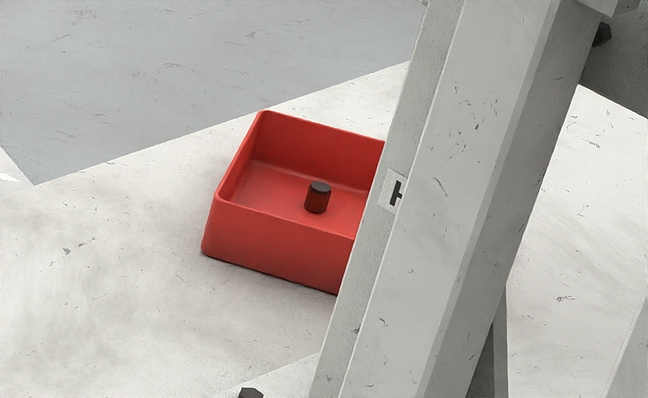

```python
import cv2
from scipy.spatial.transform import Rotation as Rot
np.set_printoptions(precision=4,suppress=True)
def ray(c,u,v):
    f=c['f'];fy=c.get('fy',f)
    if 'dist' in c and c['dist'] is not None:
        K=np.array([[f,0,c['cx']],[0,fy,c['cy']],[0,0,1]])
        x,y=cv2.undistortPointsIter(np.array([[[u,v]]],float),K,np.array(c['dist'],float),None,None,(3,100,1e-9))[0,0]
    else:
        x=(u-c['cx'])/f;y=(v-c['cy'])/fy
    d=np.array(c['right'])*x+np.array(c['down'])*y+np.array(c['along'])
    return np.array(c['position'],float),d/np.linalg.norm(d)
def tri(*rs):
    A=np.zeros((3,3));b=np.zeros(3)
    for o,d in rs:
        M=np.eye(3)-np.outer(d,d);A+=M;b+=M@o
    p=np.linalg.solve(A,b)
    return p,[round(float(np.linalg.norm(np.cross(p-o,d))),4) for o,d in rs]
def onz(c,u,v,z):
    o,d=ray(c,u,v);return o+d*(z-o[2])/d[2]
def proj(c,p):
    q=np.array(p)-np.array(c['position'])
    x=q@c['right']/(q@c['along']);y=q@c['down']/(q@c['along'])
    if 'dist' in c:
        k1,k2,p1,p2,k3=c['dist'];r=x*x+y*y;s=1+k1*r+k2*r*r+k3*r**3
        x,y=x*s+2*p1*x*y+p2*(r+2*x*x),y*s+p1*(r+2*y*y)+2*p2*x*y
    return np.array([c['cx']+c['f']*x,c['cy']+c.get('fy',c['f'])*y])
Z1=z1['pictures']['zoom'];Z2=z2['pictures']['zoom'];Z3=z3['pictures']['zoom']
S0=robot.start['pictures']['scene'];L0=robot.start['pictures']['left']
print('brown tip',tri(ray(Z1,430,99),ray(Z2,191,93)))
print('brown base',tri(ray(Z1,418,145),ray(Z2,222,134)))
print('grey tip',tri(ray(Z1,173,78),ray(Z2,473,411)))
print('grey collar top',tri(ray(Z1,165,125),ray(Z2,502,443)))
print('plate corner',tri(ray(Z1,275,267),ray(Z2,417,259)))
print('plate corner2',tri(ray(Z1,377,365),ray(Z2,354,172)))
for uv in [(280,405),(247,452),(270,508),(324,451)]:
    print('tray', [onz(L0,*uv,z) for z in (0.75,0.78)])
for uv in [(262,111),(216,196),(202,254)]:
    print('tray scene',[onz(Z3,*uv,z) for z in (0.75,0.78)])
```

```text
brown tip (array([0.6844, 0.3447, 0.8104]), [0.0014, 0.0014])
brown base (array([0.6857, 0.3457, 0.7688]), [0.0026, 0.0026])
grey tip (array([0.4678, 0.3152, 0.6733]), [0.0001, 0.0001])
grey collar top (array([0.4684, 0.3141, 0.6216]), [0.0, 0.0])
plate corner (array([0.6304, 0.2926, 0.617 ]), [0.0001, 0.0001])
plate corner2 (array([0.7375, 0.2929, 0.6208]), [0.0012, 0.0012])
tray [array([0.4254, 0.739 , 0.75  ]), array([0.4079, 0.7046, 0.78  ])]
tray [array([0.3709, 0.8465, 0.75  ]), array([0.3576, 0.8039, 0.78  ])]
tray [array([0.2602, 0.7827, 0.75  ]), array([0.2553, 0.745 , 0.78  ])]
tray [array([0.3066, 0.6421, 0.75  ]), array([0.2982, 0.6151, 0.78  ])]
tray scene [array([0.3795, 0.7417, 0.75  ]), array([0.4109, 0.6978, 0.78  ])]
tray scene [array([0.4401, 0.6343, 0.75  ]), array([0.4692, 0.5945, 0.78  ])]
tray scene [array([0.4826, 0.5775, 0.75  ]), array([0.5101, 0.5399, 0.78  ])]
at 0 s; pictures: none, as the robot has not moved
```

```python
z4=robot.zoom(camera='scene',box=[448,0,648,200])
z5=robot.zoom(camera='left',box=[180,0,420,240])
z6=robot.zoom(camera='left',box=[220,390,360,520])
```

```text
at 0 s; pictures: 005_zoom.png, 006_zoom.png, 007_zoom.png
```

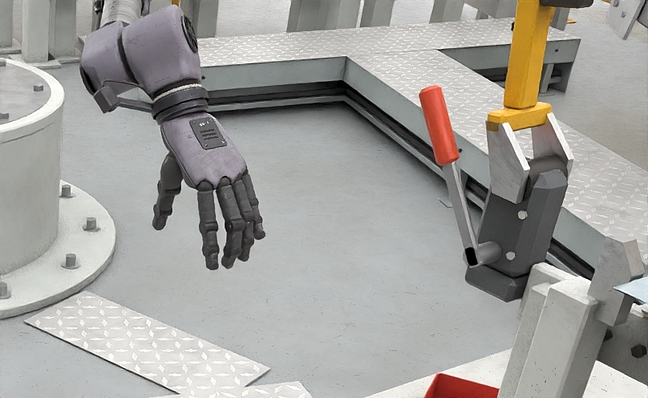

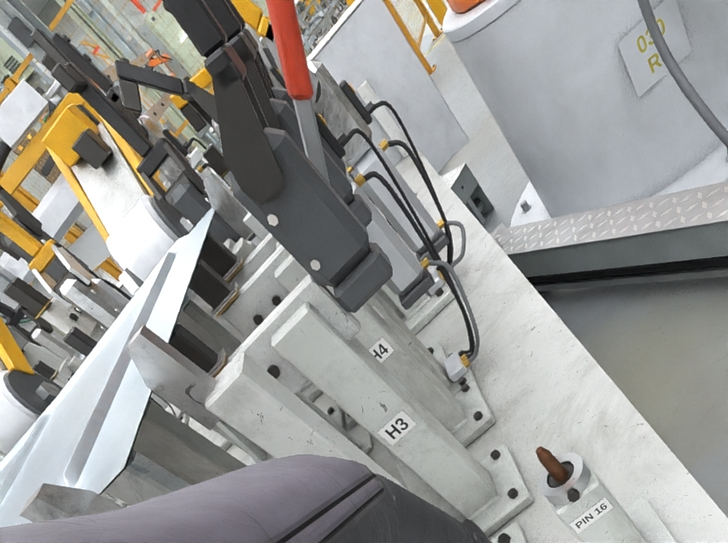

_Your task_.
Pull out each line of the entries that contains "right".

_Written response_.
    d=np.array(c['right'])*x+np.array(c['down'])*y+np.array(c['along'])
    x=q@c['right']/(q@c['along']);y=q@c['down']/(q@c['along'])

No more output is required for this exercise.